Despite the last-minute cancellation of the expected sold-out rivalry game against New Mexico State University in November, which one department official said cost the school "north of $400,000", Lobo men's hoops enjoyed seven games with 14,500 or more fans in the Pit after having only two such games since 2015.

As a result, Lobo men's basketball ticket sales brought in $3.8 million in ticket revenue, not counting any revenue generated from the sales and rentals of the 40 suites in the Pit, which still go toward repaying the 2010 renovation.

Those ticket sales were a half million more than the $3.3 million budget projection UNM had last summer, and, maybe more noteworthy, were the driving force behind success with some other budget lines overshooting projections.

While the Lobo Club's record-setting year in fundraising in 2023 ($9.3 million brought in) can be, at least anecdotally, linked in large part to the success of the men's basketball team, the athletic department's "Special Events and Other Revenues" budget line can see a more direct correlation.

That is the department's budget line where such revenue sources as ticketing fees and parking money resides. In 2023, UNM projected $2.8 million in such revenue and collected $4.6 million — an overshoot of $1.8 million.

Some areas that came up short for UNM's budget based on last summer's original projections:

—Bringing in about $500,000 less in revenue than projected in its multimedia rights partnership,

—About $340,000 more on department salaries,

—Almost $400,000 more on travel expenses,

—Almost $500,000 more on student costs (grant-in-aid costs went up with tuition).

PEER DATA

While different schools report parts of their athletics budgets in different ways, the most commonly referenced, closest to apples-to-apples database for peer comparisons on such things comes from the annual Equity in Athletics Disclosure Act.

Though fiscal year 2023 data is not yet available, a look at the EADA data available for FY22 shows UNM's overall budget of $44.9 million ranked just 9th largest among the 11 full members of the Mountain West, which had an average of budget of $51.9 million.

Only Utah State and San Jose State in FY22 had smaller athletics budgets.

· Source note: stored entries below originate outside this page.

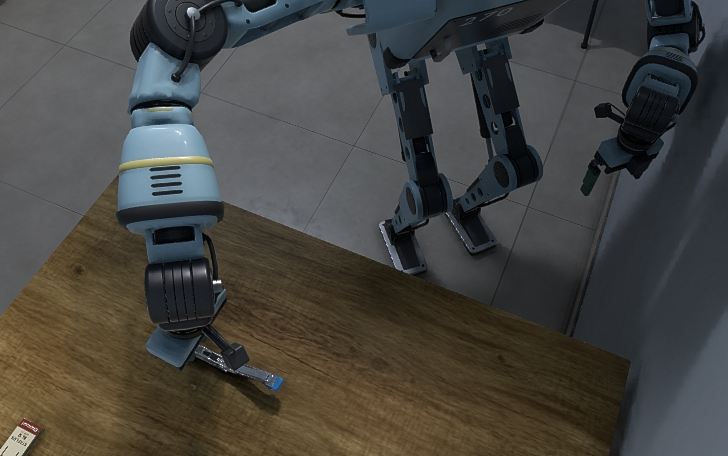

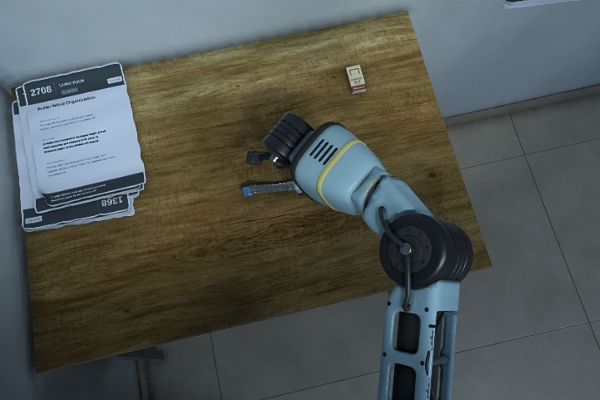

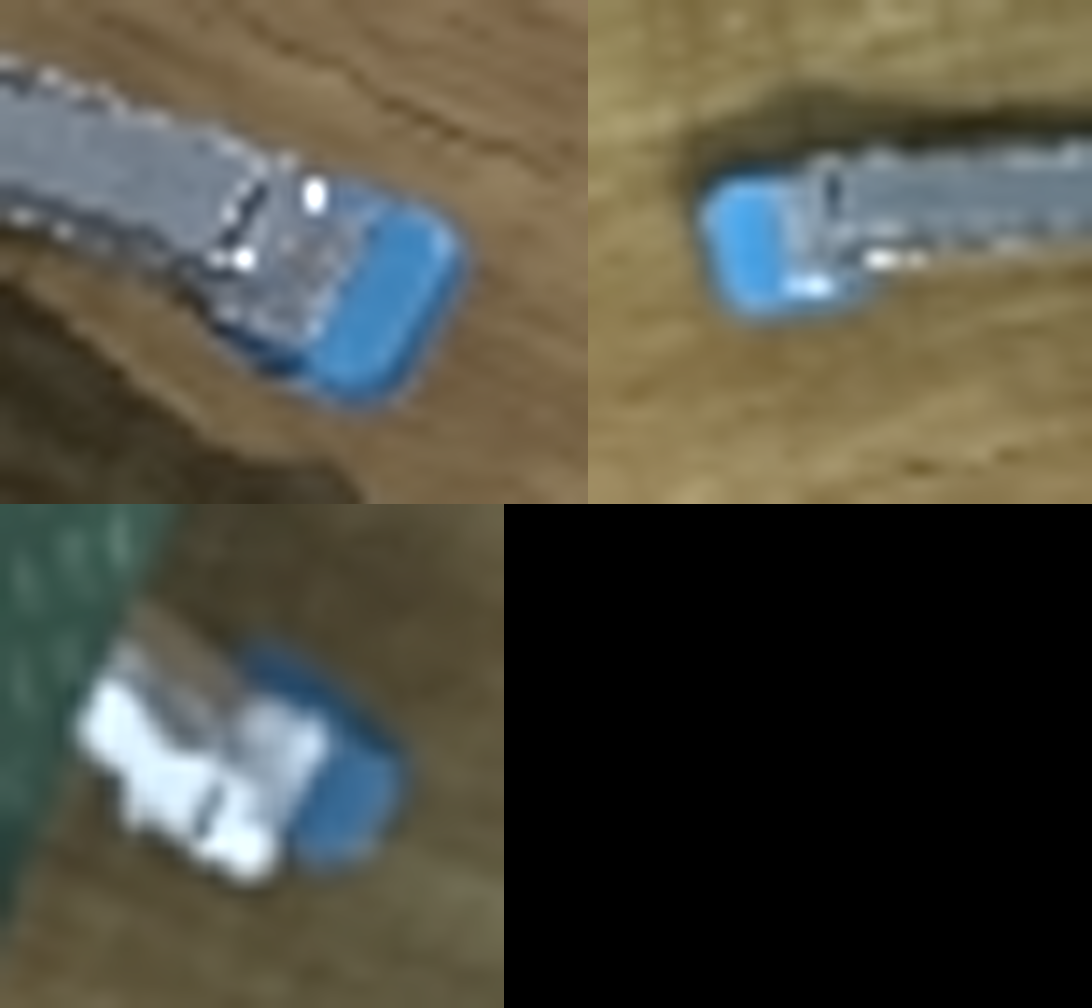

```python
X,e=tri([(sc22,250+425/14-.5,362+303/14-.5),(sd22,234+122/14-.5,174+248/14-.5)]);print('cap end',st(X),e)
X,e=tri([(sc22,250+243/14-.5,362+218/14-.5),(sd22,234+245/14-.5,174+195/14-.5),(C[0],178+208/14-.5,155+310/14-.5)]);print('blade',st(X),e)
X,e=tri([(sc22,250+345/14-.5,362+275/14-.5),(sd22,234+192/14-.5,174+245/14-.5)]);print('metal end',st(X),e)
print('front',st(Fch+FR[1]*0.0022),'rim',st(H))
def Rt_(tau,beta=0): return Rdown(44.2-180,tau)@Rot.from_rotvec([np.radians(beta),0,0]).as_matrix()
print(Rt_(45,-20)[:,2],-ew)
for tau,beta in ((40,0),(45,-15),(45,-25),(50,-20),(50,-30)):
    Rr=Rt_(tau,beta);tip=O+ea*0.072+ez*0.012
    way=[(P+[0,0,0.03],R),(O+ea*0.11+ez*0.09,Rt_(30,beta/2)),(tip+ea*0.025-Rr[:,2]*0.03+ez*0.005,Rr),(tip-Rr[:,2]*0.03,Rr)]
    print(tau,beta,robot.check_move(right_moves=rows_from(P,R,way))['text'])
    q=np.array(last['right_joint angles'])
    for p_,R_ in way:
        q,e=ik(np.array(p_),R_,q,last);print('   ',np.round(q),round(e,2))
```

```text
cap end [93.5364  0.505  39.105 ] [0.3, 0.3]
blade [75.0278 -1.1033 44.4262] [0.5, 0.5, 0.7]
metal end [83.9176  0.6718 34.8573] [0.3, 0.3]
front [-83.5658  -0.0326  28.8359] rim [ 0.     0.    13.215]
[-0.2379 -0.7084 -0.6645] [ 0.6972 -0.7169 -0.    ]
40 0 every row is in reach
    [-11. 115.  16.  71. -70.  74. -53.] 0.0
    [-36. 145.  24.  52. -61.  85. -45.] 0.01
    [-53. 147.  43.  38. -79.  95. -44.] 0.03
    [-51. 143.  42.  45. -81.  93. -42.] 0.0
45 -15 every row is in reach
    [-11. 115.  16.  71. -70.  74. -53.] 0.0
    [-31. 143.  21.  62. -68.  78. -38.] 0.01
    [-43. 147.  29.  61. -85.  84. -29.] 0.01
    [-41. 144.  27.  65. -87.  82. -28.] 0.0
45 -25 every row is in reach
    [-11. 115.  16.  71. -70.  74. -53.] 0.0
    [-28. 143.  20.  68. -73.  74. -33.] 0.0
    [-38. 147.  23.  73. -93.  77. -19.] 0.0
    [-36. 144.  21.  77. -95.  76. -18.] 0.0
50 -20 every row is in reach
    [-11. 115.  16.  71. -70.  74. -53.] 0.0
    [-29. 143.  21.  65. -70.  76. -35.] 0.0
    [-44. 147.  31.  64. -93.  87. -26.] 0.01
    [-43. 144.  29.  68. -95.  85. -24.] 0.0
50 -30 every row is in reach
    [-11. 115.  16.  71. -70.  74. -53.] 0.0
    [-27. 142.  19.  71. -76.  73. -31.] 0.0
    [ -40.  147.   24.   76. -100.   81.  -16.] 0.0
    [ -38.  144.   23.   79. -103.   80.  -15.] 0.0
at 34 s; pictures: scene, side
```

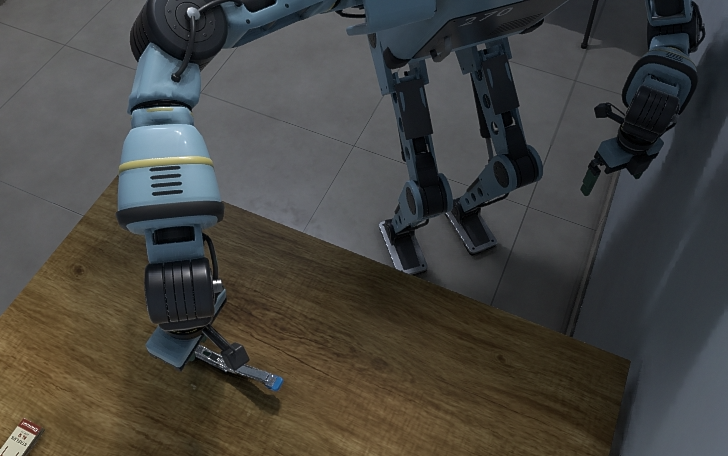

In that same reporting year, UNM's combined institutional and state subsidies were $17.2 million — 10th in the 11-team Mountain West.

That means UNM's quest to close the funding gap with its Mountain West peers is largely dependent on self-generated funds — things like those ticket sales, concessions and fundraising.

Nuñez and UNM, as well as NMSU Athletics, continue to lobby Santa Fe each year for more state assistance to help close the gaps with the conference peers they are competing with each season — those in the Mountain West for UNM and those in Conference USA for New Mexico State, which is in its first year in that league and also finds itself looking up at much of the league in terms of state support.